Yea or Nay?

An Intel exec is reported to have said it isn’t going to happen.

Others are saying that there’s initial silicon out there with x86-64 included.

A few points:

Paul Otellini may well have said sometime, somewhere, that x86-64 wasn’t in the cards.

That time was not in the speech he gave to the Securities Industry Association June 19. Here’s the transcript of that speech. The speech basically says Intel’s IA-64 servers are a lot more cost effective than multi-processor SPARC stations and the like.

Actually, the article doesn’t state that he said so in the speech, but rather in some sort of “report.

Looking a bit deeper into this, it appears the statements in question came during a press briefing, not the speech.

There is a line in the article which states, “Otellini said Intel is not planning chips that can handle both 32-bit and 64-bit code.” However, if you keep reading, it looks like he’s saying that Itanium chips won’t do both. Otherwise, the following comment doesn’t make much sense:

“By forgoing greater compatibility (i.e. running 32/64 bit code), Itanium can provide greater performance and ‘all the other things people care about,’ Otellini said.”

Additionally, the story ends with this line, ” . . . Otellini said Intel has reserved patents to extend its 32-bit Pentium and Xeon chips to handle 64-bit code.” That’s hardly the action of a company burning its bridges on x86-64.

Probably didn’t help that the author of the news.com piece doesn’t seem to know that x86-64 and IA-64 are incompatible standards.

It’s Not Either/Or

x86-64 and IA-64 aren’t necessarily fire and water, either. Intel could do both, and they could coexist. So if Intel says they’re committed to Itanium, that doesn’t mean Yamhill can’t happen, nor vice versa.

The Itaniums are not Xeons with 64-bit channels. These are far more complicated, sophisticated CPUs, with hundreds of millions of transistors as compared to tens of millions for desktop/light end server-level CPUs like Xeons (or Sledgehammers).

Itaniums aren’t aimed at anything AMD is going to come up with; they’re aimed at SPARC and targeted towards those who’d find a $45,000 server dirt cheap compared to what they’re paying now.

AMD’s strategy with Sledgehammer is basically to say, “If you think 45K is cheap, how does 15-20K sound?” Maybe not quite as good as members of this audience might think. For sure, Sledgehammer will find buyers for whom the cost difference makes a difference, but the securities industry probably won’t be one of them.

Keep in mind that in this market, Intel is the underdog trying to move in. AMD will be the underunderdog.

The biggest problem Intel will likely have has if it adopts x86-64 won’t be so much competing against Intel as competing against itself, as in “Why should we buy Itaniums rather than Prescott Xeons?”

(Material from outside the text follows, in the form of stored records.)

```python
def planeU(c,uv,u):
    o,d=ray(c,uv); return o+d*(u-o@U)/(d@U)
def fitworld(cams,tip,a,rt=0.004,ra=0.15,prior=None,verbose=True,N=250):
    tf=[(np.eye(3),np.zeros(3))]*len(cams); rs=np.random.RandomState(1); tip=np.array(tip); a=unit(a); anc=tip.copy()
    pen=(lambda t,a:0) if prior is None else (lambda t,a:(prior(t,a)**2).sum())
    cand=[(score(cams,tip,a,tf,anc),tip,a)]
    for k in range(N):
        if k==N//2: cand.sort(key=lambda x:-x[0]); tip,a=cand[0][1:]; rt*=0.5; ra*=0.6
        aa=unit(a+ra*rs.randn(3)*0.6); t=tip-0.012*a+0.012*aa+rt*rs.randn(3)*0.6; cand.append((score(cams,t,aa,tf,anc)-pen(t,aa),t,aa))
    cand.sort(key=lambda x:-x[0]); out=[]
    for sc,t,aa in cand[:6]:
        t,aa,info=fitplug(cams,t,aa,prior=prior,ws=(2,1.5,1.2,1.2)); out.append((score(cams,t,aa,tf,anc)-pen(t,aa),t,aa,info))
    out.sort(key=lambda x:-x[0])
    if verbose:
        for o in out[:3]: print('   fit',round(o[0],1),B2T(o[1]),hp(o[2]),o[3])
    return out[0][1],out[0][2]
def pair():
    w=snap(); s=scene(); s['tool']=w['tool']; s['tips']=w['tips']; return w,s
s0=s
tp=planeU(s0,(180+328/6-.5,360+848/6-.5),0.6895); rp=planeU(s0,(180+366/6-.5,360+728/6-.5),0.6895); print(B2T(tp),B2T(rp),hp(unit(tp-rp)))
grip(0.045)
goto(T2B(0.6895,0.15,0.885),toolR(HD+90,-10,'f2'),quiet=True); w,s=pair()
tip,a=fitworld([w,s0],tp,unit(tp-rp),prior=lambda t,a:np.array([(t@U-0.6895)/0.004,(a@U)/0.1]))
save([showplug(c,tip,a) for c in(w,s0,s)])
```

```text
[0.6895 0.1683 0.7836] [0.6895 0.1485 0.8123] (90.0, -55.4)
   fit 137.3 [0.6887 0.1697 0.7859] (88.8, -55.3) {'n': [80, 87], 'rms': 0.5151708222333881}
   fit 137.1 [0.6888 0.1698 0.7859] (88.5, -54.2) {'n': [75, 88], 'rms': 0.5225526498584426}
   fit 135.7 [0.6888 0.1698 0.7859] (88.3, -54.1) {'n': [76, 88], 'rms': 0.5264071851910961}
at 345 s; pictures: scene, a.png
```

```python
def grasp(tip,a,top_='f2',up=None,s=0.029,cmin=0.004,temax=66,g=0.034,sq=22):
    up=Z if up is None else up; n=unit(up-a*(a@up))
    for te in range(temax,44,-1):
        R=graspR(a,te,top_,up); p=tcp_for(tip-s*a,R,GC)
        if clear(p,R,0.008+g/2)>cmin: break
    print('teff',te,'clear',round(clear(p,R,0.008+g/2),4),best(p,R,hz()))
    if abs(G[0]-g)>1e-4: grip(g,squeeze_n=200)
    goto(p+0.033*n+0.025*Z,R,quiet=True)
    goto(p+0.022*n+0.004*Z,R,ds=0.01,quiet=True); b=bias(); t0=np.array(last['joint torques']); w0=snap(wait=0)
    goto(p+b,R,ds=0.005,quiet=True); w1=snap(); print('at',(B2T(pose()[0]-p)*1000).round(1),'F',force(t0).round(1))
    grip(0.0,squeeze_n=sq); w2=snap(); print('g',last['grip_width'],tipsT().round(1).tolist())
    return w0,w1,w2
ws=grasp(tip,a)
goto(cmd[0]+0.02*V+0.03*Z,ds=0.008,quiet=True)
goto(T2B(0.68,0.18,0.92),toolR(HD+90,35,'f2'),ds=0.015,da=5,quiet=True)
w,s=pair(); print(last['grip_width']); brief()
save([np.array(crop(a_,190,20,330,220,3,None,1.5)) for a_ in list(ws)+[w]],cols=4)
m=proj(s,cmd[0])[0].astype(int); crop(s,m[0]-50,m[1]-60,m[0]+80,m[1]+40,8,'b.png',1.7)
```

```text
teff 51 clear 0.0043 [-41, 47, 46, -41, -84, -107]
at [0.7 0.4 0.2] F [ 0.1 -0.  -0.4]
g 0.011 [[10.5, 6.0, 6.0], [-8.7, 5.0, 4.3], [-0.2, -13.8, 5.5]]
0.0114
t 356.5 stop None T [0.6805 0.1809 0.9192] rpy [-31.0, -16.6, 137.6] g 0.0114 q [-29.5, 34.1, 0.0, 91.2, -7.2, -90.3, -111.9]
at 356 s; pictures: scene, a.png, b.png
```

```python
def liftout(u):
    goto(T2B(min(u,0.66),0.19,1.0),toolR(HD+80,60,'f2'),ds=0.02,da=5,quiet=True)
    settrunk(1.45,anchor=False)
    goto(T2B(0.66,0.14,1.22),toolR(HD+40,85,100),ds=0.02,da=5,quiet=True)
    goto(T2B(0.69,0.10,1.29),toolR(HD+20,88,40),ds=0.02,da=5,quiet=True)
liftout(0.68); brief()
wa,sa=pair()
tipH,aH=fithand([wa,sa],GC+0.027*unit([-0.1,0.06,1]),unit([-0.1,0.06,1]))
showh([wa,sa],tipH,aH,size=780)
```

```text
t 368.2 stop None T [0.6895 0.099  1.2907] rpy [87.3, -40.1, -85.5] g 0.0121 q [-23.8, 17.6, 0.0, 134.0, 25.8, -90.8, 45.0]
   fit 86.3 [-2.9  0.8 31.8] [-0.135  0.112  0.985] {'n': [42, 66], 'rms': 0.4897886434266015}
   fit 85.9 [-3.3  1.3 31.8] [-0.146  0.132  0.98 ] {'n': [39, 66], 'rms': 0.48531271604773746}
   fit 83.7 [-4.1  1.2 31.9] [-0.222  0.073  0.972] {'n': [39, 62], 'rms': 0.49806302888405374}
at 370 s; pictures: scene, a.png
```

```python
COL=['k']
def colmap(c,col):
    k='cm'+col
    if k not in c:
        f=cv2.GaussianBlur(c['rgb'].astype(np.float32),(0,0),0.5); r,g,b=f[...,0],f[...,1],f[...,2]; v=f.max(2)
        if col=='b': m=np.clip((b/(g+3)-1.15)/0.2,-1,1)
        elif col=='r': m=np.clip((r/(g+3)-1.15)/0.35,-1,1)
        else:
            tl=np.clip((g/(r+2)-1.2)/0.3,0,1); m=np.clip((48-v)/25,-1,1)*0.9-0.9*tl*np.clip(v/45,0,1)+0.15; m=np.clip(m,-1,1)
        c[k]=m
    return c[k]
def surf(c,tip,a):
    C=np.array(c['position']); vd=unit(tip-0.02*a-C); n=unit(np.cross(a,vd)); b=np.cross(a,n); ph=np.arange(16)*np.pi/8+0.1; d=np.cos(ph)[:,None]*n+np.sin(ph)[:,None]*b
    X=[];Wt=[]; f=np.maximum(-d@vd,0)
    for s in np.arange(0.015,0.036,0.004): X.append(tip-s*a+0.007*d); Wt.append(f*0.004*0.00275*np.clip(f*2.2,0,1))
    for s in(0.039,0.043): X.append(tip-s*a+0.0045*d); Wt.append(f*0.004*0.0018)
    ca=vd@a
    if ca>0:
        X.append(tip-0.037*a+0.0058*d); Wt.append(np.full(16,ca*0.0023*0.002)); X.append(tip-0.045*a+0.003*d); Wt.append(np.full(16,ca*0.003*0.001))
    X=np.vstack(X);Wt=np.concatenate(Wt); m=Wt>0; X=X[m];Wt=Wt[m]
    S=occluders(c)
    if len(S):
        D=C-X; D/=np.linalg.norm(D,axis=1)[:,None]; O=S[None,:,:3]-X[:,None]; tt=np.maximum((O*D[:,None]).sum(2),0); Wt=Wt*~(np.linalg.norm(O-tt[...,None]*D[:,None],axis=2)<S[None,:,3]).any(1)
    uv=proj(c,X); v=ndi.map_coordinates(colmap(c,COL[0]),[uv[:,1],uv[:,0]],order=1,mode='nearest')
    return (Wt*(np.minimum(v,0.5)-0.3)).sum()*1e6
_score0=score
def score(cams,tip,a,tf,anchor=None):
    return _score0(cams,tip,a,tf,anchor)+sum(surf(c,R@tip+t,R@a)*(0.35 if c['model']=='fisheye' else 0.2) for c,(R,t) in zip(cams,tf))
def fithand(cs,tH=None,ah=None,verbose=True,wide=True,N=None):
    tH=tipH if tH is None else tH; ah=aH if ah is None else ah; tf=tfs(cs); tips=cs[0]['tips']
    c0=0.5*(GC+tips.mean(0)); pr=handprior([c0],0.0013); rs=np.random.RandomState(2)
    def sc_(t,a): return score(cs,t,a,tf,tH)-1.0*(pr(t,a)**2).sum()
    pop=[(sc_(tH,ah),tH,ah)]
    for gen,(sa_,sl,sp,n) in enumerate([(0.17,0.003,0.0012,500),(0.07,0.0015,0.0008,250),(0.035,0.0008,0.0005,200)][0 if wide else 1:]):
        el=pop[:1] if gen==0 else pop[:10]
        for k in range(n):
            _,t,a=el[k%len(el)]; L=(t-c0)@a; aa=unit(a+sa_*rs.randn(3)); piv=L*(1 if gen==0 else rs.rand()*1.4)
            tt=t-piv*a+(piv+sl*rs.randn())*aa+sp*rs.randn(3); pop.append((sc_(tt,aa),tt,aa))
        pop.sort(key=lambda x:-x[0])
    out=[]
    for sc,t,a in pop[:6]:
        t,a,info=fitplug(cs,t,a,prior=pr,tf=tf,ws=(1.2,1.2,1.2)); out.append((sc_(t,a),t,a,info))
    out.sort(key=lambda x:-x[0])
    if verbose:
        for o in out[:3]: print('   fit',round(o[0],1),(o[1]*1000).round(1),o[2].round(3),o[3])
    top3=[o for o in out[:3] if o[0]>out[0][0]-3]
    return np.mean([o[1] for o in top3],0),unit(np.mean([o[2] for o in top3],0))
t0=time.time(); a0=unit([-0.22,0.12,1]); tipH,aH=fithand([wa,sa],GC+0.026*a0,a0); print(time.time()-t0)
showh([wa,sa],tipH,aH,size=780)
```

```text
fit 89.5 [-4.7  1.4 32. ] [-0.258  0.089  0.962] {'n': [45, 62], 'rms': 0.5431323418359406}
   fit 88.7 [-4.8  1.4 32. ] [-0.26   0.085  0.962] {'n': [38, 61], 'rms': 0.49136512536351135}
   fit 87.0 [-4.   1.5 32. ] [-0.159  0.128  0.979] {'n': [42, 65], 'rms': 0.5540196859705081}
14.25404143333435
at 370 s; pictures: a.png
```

They Don’t Have To Turn It On

Hyperthreading is built-into current Xeons; it’s just not used yet.

As we and others have stated repeatedly in the past, from a silicon standpoint, x86-64 is not that big a deal; it requires little silicon real estate and relatively few CPU changes. That’s why AMD liked it so much.

If I had to bet on this today, I would bet that Intel will include x86-64 in Prescott silicon to cover itself. We’re probably talking about 3 sq. mm of silicon using a 0.09 micron process. Then the issue becomes “Will they turn it on or not?” and that will depend on what happens in the market.

Please also keep in mind that we’re talking about a processor that won’t be out for another year, OK?